Beautiful Story…

Raw Prose
3 min readJan 30, 2018

The Fault in our Stars — John Greene

I started reading this book on 1st January 2018. Apparently, I finished it on the same day. But I read it again and again. I wonder, why I didn’t read this piece earlier.
This book has an admirable story of love and affection. It gave me a candid look through life.
Basically, the plot starts with a 17-year-old girl named Hazel Grace Lancastersuffering from last stage lung cancer. She’s at the peak of pain and almost ready to embrace death with no such expectations from life. But (there has to be a ‘but’), she meets Augustus Waters, who is one leg amputee due to osteosarcoma and a happy-go-lucky guy. Hazel is a fond reader of a book called ‘The Imperial Affliction’ which has an unfinished climax. As the writer did not write any other book or edition related to it, she was quite curious to know about the end. She had tried to get in contact with the author ‘Peter Van Houten’ through emails and letters but all in vain. She lends this book to Augustus. He also finds this book equally peculiar and these two youngsters get together to know the finale of the book. Also, Augustus makes contact with the writer and fortunately, the writer invites them to Amsterdam to know about it, considering their sides. They become friends and after sharing times of good and bad, they become something more than just friends.
The plot is very well written. I felt grand after reading it. Like everything around me is beautiful and I am equally special. In Shakespeare’s Julius Caesar, Caesar says to Brutus,” The fault is in not in our stars, Brutus, it is in us”. And indeed the title is very well given. Because when someone loves someone to the fullest, the treasured nastiness of fate strikes. There are challenges. The most sucking part of fate is that we don’t know from where and out of what that challenge would come. And as far as the story is concerned, the fault is truly in the stars of Hazel and Augustus because their love deserved each other up to infinities.
This book told me that ‘Oblivion’ is also a thing to be feared of. And on the contrary, it also told me that we can do nothing about it. Everything has an end. An end that is unknown to us. Our stories will also be unheard and somewhere lost in the coming centuries. We can just ignore this fear and live the moment. And our choices are OUR choices. They can either get us success or failure. So if we never regret our success then why do we regret our failure. The only thing you can do about it that you can make better choices next time.
Love is undefined. I’m still bemused to the question ‘What is Love?’ because it is to be experienced and not to be just read. It is to be felt! This story gives new standards to the definition of love.

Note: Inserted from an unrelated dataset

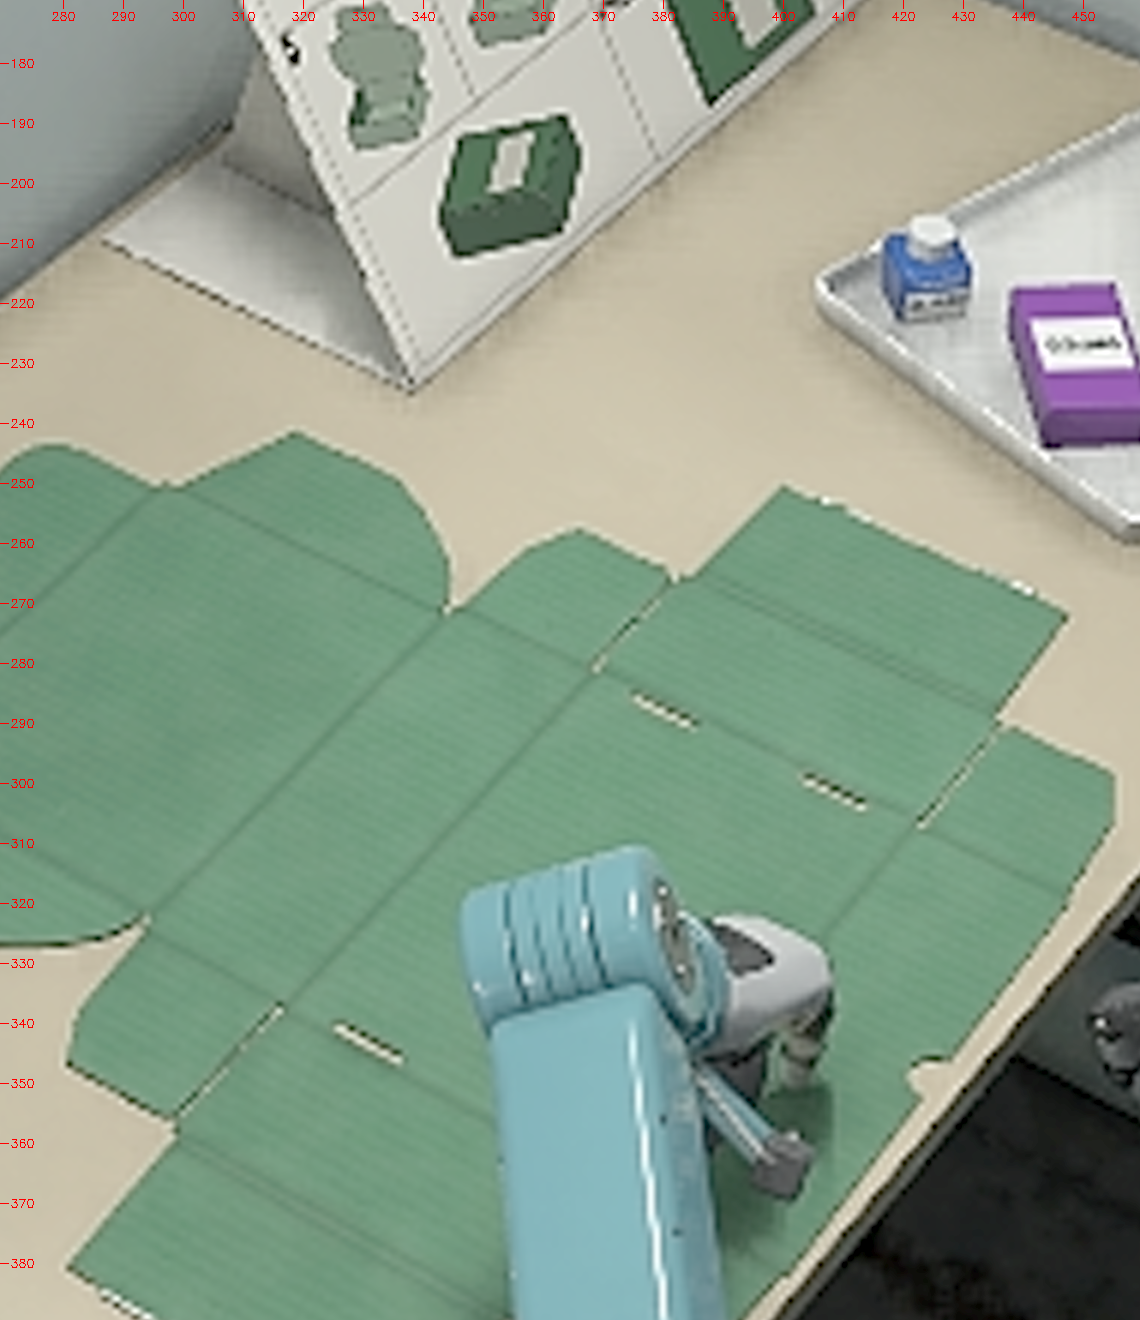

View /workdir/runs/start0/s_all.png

Real love is like ‘hamartia’. When someone loves paying no heeds to worldly institutions, it’s a fatal flaw. Anything and everything becomes weird around and indeed dangerous. Is it the rose petals or thorns, acceptance of reality or scorn of fantasies? Answer to these questions changes from person to person.
Will Hazel and Augustus go to Amsterdam? Will they get to know the proper climax? How will they rise in love? Where their disease lead them? Many Many Many questions will arise. I know, sometimes we are turmoiling over the past, tumbling around the present, unaware about the future, I know.
So guys at such times you can just turn some blissful pages of this book and remember those who wanted and deserved a ‘LIFE’!